Pero Emar regresa a Chile con un programa estético que se traduce en un combate público, es decir, político. En efecto, desde las páginas de La Nación, el diario de su padre, libra un combate cotidiano para introducir la modernidad en Chile, modificar la formación de los artistas y, sobre todo, construir una perspectiva crítica en materia de arte, y no sólo de arte, acorde con las vanguardias europeas. En otras palabras, el combate de Emar es plenamente "ideológico", en la medida en que pretende modificar el canon. Una vez pasado ese fervor "militante", diríamos, toma el camino del exilio interno: se recluye en su propiedad del sur y se dedica a escribir y pintar hasta el final de sus días. Matta, en cambio, es el exiliado por definición. que se va de Chile sin ninguna intención de volver. Y, de hecho, permanece más de treinta años sin pisar Santiago y cuando lo hace por primera vez viene apenas por un día (a entrevistarse con Frei para que restablezca relaciones con Cuba). Después, con Allende, ya se sentirá más atraído por lo que pasaba en su país de origen: como hemos dicho, trabajará con la Brigada Ramona Parra, donará cuadros e ideas (que nunca le faltaban, aunque no fuesen políticamente ortodoxas) a Allende y su círculo más cercano.

Uno se muere varias veces, decía Matta.
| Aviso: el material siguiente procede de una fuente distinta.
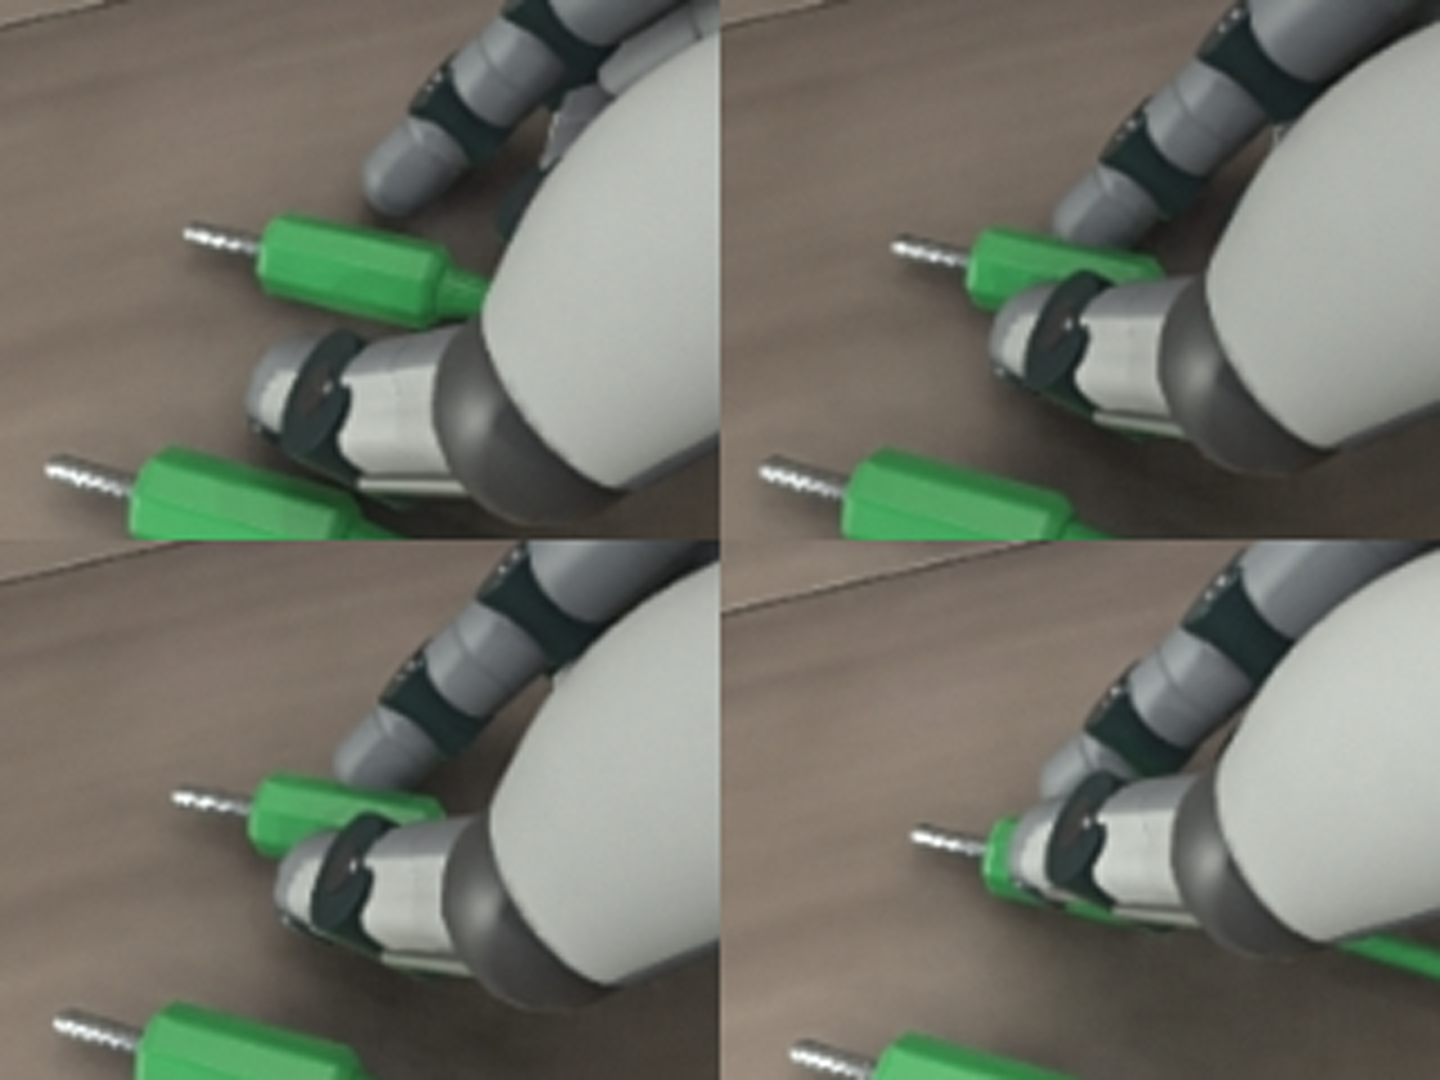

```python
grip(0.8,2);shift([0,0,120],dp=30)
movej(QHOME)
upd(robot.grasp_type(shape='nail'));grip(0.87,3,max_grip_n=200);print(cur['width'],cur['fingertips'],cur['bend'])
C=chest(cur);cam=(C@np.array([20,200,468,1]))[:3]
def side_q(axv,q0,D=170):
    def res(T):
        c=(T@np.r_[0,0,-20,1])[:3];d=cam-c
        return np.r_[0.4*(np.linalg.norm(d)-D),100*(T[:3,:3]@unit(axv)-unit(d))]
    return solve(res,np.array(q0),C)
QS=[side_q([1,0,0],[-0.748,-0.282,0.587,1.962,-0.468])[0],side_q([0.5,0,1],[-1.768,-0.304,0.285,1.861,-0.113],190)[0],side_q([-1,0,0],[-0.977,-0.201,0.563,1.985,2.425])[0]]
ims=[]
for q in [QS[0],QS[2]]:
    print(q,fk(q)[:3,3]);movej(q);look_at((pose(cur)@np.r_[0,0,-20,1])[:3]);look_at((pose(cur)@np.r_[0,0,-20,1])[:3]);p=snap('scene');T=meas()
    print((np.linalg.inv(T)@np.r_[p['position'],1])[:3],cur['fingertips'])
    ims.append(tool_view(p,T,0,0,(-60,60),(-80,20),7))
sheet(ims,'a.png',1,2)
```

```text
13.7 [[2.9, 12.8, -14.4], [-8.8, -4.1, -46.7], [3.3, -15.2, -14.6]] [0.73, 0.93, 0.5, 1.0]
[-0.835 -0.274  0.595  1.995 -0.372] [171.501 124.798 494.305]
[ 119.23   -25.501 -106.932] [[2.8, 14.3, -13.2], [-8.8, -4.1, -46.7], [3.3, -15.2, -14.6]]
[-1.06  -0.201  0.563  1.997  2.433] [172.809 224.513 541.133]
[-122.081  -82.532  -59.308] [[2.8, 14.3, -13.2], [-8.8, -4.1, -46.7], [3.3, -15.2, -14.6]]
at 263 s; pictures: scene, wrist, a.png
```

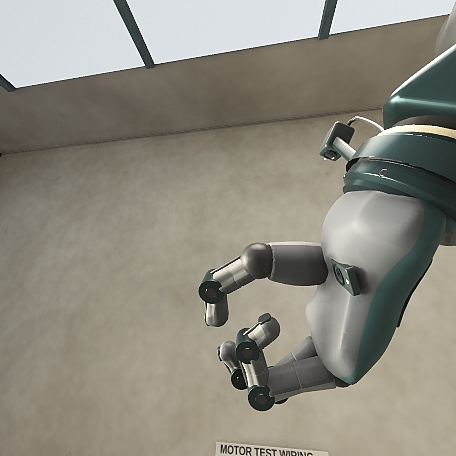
Y también hablaba de cuando él era chileno, como de un pasado remoto, de una infancia medio enterrada ya por el peso de los años y por las nacionalidades que se había ido agregando, como sucesivos esmaltes, como esas tribus de la Polinesia en que una mujer embarazada hace el amor con todos los hombres de la aldea, porque cada semilla le agrega algo al feto, así Matta iba agregando una capa de cubanidad, de argelinidad, de vietnamidad y cada capa lo hacía más Matta. Como tengo un problema con las raíces, decía, trabajo con las raíces, pero con todas las raíces. Y sin embargo, con su dicción de caballero chileno a la antigua, su manta de Castilla y sus calcetines chilotes, parecía no haberse movido nunca de la esquina de Pedro de Valdivia con Providencia. Es fácil imaginar a Matta conversando con Raúl Ruiz, por ejemplo, en los añosos salones de un club social de provincia. Y acaso no sea tan descabellado preguntarse si no habrá habido una "propensión natural" hacia el surrealismo, hacia las vanguardias y las rupturas en esos caballeros de ese Chile de otros tiempos que, como Matta, tuvo unas elites diversas, cosmopolitas, abiertas al mundo. Un Chile que podría decir, como Matta, "cuando yo era Chile".